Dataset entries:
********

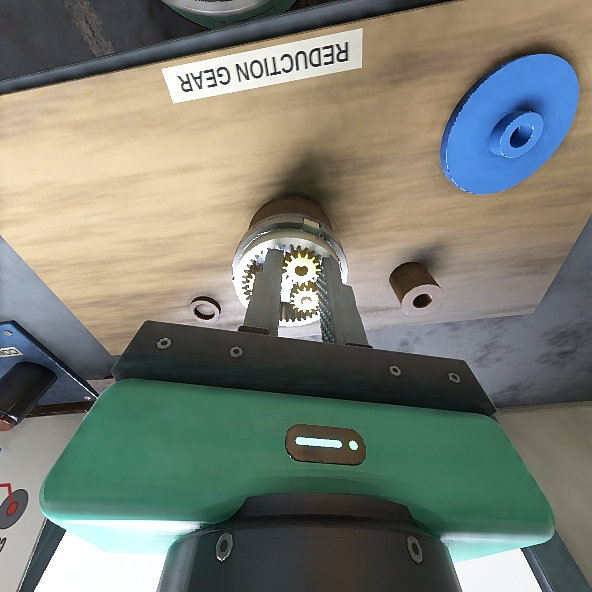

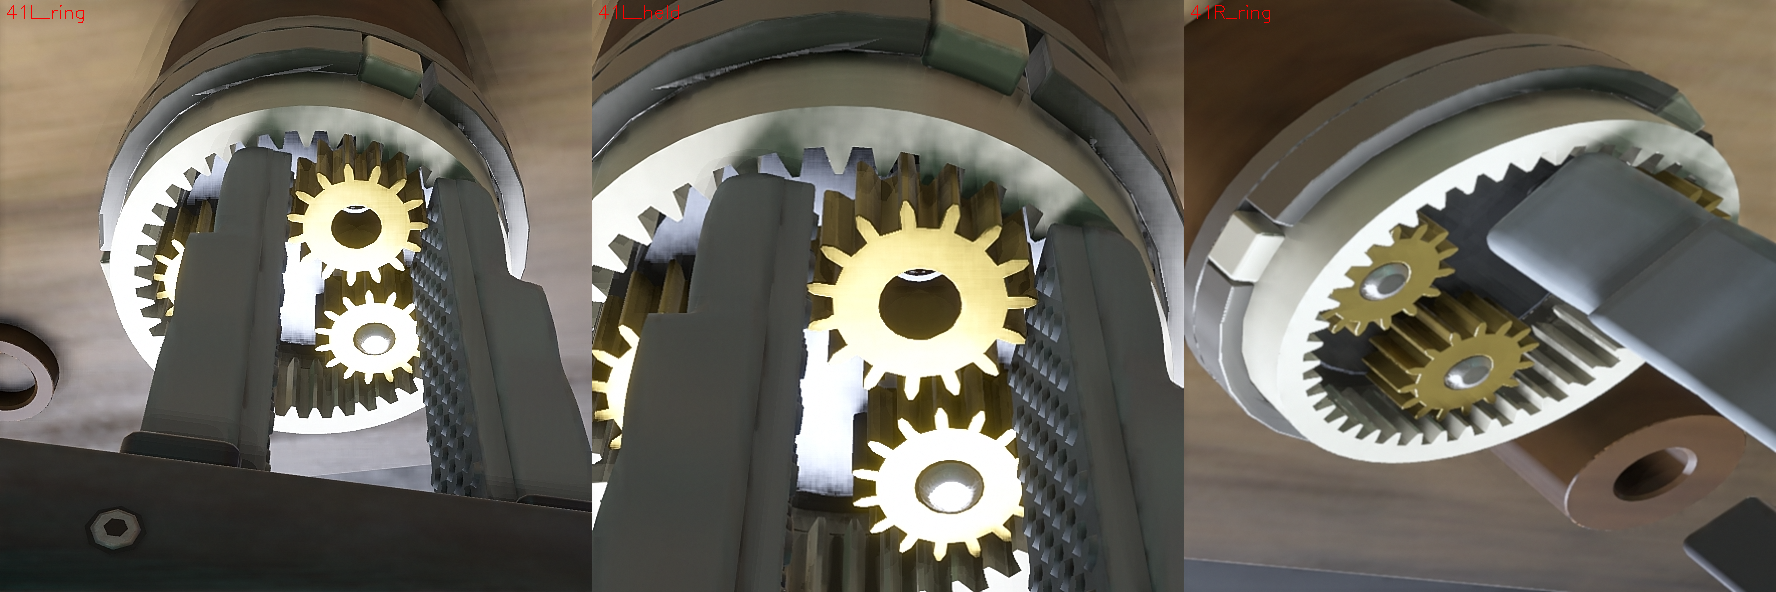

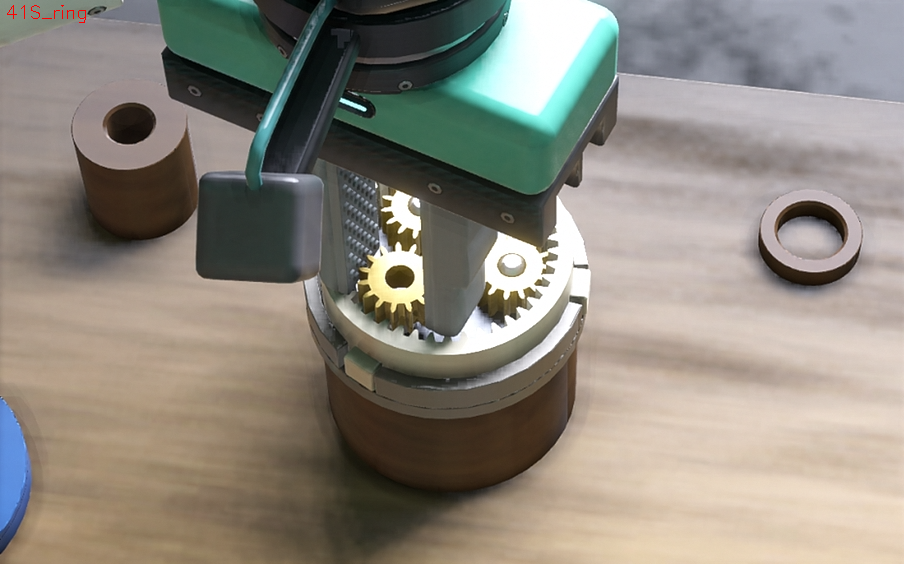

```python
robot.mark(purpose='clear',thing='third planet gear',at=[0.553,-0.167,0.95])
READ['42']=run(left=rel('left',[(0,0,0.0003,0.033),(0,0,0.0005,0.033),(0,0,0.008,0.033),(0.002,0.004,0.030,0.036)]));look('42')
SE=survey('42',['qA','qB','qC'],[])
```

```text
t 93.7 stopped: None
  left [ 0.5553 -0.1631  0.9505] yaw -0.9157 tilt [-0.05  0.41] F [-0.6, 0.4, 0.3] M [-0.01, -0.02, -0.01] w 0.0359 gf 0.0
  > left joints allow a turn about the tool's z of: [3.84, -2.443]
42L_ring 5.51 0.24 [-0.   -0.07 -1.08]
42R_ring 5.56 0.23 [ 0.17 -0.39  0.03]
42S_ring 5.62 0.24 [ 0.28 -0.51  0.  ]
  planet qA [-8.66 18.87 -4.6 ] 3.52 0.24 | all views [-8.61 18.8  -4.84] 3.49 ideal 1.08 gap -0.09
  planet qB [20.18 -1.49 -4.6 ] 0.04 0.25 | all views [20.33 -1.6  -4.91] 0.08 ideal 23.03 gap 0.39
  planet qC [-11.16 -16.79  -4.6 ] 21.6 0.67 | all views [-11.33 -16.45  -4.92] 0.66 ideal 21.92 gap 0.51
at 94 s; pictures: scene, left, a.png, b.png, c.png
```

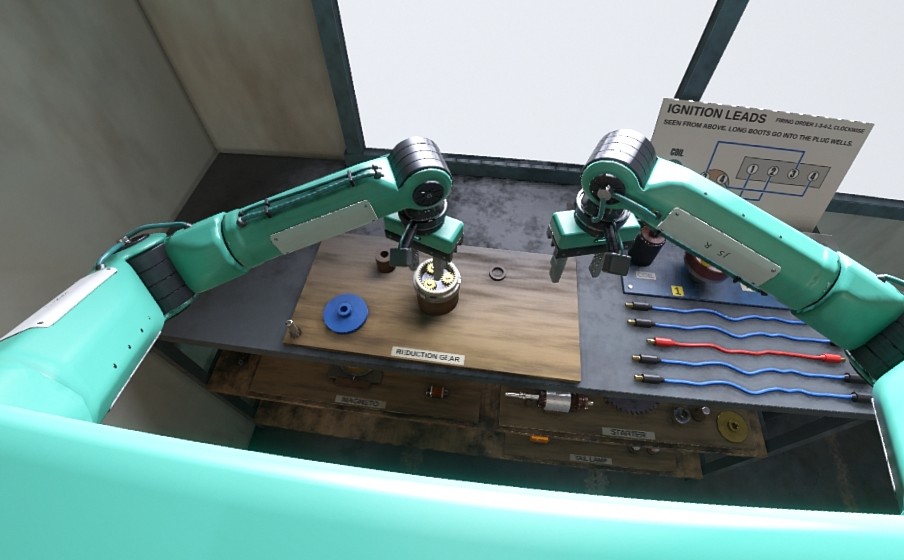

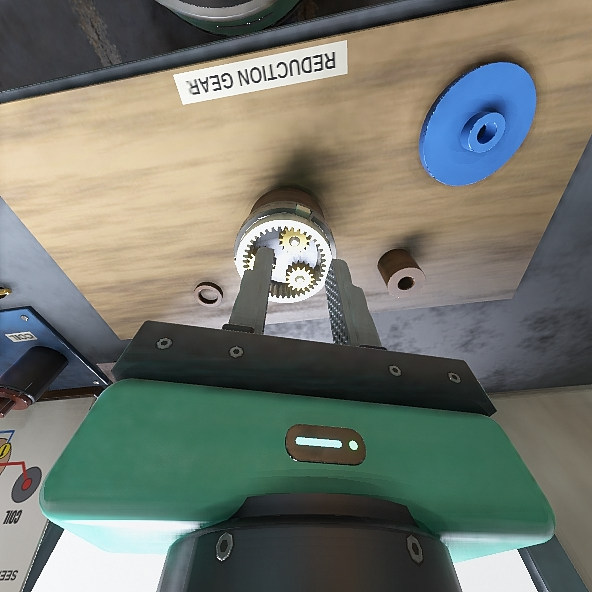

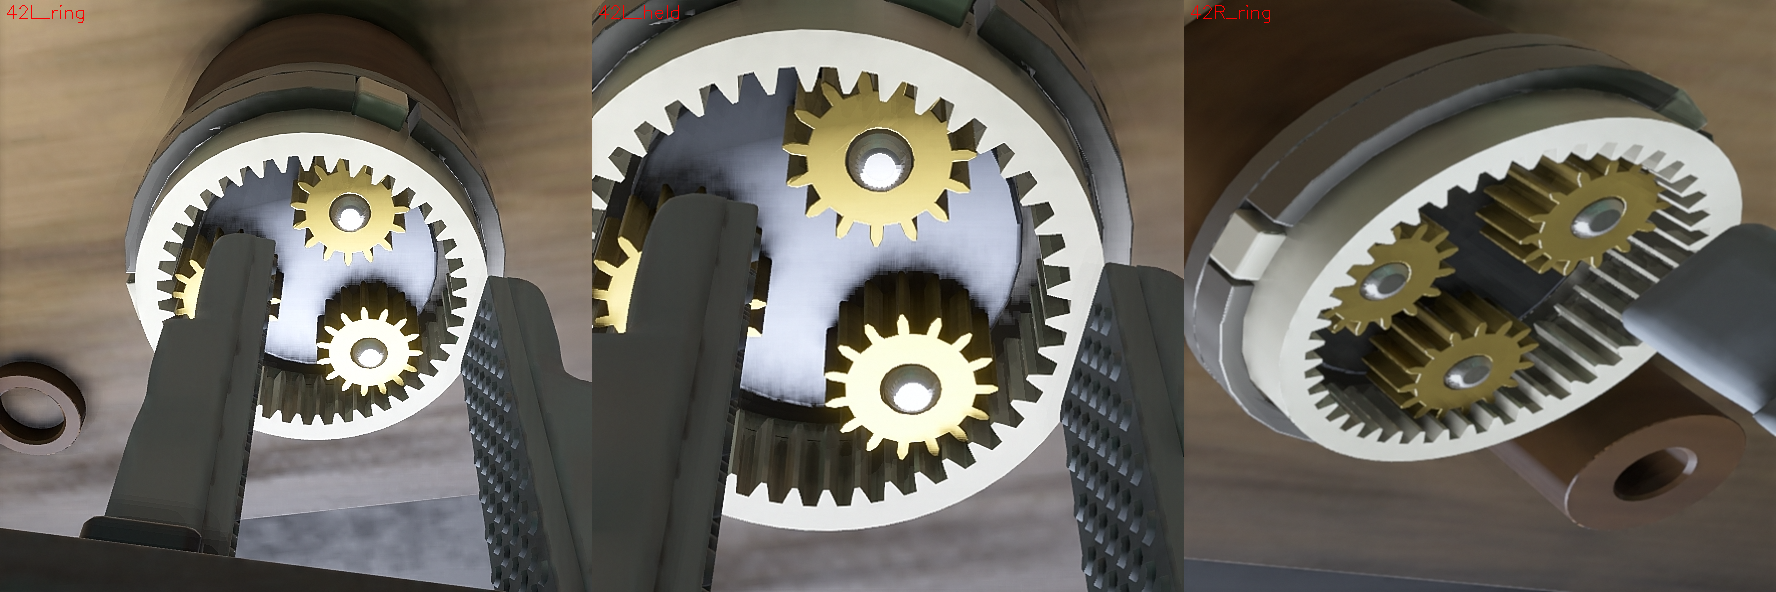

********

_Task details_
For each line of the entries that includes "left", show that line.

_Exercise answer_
READ['42']=run(left=rel('left',[(0,0,0.0003,0.033),(0,0,0.0005,0.033),(0,0,0.008,0.033),(0.002,0.004,0.030,0.036)]));look('42')
  left [ 0.5553 -0.1631  0.9505] yaw -0.9157 tilt [-0.05  0.41] F [-0.6, 0.4, 0.3] M [-0.01, -0.02, -0.01] w 0.0359 gf 0.0
  > left joints allow a turn about the tool's z of: [3.84, -2.443]
at 94 s; pictures: scene, left, a.png, b.png, c.png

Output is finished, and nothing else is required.